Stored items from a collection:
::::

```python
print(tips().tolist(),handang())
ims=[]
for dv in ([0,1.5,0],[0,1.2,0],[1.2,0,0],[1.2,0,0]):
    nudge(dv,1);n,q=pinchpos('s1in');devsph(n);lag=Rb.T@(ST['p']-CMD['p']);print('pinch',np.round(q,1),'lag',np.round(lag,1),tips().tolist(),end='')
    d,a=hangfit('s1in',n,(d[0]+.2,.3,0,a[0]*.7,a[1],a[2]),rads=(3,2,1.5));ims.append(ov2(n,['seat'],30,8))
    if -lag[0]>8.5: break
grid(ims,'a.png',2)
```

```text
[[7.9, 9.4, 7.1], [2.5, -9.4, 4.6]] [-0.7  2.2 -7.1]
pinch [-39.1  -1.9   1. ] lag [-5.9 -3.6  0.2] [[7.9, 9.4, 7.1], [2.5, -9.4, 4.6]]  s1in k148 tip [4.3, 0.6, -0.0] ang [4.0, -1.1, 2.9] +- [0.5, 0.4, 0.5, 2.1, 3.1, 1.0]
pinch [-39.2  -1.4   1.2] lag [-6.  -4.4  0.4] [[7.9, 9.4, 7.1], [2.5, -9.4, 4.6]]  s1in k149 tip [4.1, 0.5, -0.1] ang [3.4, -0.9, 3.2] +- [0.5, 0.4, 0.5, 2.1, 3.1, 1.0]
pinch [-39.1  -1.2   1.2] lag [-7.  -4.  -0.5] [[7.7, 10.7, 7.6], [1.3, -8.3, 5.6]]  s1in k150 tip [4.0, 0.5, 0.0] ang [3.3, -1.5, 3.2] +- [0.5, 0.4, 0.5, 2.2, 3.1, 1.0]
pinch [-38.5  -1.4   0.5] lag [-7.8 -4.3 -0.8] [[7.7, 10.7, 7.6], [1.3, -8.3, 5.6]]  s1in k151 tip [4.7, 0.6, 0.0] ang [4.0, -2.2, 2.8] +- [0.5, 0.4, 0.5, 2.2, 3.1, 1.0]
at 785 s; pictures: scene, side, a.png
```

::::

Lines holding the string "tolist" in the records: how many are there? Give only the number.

2